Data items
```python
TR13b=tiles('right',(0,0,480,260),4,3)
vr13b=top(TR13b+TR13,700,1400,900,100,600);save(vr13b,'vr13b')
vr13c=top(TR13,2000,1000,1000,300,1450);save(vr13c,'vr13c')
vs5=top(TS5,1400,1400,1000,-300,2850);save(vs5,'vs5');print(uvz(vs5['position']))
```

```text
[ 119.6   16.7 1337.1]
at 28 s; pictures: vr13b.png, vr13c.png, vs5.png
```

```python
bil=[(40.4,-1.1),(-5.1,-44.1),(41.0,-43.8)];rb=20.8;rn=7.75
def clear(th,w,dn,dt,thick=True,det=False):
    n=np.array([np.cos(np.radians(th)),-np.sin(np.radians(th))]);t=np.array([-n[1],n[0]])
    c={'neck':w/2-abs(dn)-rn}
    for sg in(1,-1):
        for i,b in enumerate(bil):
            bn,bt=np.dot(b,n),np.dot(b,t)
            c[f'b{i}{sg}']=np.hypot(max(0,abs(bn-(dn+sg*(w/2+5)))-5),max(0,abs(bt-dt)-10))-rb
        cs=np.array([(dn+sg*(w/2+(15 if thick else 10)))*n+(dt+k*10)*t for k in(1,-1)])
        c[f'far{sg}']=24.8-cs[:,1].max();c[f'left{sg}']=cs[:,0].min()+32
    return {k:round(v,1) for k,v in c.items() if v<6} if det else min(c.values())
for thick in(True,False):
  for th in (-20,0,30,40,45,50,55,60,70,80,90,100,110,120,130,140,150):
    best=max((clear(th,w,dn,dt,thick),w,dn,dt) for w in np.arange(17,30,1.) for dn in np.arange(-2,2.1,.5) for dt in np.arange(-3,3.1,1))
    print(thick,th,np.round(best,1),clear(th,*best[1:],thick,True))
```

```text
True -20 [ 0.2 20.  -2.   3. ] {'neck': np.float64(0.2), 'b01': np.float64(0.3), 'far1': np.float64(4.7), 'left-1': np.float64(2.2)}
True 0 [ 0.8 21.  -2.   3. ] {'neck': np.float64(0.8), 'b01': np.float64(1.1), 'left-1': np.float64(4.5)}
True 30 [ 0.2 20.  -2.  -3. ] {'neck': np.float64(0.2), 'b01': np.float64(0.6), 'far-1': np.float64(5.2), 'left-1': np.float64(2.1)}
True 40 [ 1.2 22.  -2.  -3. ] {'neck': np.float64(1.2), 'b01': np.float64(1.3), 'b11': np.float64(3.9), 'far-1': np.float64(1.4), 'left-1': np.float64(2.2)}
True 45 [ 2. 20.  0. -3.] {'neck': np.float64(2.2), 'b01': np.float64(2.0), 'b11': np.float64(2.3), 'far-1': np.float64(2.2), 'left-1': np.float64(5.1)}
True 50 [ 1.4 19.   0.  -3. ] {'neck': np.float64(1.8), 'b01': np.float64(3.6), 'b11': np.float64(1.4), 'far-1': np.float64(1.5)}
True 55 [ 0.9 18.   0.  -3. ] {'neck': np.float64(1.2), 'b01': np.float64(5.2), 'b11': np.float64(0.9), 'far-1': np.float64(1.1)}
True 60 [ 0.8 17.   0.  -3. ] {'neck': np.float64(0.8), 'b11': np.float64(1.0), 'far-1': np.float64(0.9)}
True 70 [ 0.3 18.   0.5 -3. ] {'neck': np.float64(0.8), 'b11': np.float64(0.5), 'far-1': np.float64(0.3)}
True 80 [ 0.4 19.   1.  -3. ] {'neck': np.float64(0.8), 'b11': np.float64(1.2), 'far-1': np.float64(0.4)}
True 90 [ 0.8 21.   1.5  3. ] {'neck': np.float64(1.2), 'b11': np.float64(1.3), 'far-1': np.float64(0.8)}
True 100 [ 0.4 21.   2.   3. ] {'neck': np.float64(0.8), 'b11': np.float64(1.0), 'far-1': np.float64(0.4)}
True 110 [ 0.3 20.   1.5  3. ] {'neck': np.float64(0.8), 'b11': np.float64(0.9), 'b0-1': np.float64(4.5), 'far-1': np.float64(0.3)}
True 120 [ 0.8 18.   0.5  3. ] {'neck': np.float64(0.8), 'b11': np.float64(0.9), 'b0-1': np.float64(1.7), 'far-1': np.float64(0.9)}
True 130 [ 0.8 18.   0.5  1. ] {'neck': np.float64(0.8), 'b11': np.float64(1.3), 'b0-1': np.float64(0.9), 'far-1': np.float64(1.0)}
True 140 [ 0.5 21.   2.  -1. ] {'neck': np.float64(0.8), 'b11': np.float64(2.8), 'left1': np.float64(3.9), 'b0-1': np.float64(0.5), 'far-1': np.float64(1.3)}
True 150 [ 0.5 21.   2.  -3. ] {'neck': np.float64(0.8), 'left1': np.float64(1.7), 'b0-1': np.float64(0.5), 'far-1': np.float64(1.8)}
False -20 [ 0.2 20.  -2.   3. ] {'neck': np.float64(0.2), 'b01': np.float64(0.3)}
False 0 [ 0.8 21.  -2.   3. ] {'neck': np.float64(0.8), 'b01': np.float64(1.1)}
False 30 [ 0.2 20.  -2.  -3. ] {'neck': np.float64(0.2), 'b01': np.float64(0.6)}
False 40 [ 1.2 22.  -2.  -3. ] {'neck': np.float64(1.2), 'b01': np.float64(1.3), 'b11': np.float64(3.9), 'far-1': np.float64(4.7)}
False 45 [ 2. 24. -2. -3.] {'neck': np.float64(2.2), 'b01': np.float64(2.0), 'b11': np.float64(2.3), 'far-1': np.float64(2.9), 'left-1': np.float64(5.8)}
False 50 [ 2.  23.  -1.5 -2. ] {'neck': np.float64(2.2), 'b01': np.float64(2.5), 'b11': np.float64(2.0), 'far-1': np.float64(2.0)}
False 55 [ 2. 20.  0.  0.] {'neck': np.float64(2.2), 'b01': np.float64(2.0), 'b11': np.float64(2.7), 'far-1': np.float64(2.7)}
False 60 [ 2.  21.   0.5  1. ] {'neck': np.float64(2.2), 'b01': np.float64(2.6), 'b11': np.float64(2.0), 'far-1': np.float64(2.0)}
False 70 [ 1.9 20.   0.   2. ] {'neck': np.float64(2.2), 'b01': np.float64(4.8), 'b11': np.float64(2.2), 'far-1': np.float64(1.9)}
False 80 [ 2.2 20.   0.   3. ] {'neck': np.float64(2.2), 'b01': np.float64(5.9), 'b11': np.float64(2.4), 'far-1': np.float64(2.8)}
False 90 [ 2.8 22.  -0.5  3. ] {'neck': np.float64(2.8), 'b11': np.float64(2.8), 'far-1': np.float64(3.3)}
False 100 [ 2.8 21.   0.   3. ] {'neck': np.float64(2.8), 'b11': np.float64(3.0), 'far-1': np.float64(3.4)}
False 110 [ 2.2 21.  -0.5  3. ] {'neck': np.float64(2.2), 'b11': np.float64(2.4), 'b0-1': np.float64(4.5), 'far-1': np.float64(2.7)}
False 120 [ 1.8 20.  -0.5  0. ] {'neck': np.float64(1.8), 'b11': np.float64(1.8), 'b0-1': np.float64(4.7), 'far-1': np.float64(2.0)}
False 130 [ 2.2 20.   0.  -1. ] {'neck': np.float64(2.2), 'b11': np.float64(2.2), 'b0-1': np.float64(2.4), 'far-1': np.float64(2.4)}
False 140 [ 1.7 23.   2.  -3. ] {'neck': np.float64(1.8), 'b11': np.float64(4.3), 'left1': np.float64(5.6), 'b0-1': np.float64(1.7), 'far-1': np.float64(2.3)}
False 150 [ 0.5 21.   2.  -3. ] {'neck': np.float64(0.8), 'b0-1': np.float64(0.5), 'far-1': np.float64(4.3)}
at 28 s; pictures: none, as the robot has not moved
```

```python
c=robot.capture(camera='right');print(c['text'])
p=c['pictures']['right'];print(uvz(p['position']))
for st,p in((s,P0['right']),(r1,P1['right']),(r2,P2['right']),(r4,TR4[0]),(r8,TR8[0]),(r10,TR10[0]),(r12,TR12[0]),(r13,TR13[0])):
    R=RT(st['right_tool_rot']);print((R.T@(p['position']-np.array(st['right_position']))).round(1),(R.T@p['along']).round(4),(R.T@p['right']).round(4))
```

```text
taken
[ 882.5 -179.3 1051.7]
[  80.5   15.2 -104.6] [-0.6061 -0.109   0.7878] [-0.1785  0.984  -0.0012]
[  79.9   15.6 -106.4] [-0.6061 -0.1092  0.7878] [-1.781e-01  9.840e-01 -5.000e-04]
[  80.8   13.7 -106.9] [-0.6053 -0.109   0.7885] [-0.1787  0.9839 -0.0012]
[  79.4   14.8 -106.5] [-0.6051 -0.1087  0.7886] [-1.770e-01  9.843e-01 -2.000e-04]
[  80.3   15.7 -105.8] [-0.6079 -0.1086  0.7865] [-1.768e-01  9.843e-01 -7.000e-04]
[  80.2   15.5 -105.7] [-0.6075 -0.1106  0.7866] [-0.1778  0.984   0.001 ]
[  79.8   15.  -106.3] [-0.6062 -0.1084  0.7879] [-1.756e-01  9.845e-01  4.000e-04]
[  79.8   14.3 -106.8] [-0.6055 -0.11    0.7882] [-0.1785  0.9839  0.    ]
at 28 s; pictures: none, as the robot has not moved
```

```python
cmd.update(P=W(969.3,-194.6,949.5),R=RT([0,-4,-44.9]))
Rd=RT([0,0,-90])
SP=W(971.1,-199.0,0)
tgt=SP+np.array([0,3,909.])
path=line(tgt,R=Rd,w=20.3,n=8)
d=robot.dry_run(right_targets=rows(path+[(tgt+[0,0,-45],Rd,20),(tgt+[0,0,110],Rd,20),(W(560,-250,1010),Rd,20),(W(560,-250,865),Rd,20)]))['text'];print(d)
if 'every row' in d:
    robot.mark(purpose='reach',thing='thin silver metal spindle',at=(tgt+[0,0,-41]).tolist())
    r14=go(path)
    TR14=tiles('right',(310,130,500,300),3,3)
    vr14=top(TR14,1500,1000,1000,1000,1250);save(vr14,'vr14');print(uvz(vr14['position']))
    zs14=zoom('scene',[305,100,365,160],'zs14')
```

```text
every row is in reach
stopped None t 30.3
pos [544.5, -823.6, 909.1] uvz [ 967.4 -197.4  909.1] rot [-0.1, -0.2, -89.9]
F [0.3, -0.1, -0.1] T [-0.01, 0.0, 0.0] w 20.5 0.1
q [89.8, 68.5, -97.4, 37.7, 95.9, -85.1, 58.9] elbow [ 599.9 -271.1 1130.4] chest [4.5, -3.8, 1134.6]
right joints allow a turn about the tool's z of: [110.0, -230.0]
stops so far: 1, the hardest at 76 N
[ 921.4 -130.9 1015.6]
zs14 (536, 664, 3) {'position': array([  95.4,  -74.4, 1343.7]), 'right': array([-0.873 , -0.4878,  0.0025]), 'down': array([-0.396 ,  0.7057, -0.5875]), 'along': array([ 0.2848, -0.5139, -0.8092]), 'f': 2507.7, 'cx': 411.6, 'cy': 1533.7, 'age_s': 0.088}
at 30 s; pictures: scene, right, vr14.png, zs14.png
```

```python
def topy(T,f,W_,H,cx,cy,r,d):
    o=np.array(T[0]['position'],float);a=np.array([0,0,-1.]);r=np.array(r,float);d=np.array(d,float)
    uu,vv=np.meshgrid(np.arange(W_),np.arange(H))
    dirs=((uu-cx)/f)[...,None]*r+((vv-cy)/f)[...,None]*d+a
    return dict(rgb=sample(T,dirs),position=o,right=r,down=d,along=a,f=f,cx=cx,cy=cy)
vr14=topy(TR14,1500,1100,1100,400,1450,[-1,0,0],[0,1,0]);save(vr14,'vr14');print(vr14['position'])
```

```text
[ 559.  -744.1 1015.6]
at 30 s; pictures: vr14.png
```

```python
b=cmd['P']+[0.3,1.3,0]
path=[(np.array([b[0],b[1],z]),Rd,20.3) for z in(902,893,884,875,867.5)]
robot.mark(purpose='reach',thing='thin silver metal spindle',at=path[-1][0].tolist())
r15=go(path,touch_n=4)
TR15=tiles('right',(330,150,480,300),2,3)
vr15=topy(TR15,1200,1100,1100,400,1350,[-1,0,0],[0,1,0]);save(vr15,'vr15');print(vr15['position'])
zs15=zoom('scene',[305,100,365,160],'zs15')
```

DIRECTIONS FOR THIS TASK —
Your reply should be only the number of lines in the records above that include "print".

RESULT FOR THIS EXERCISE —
9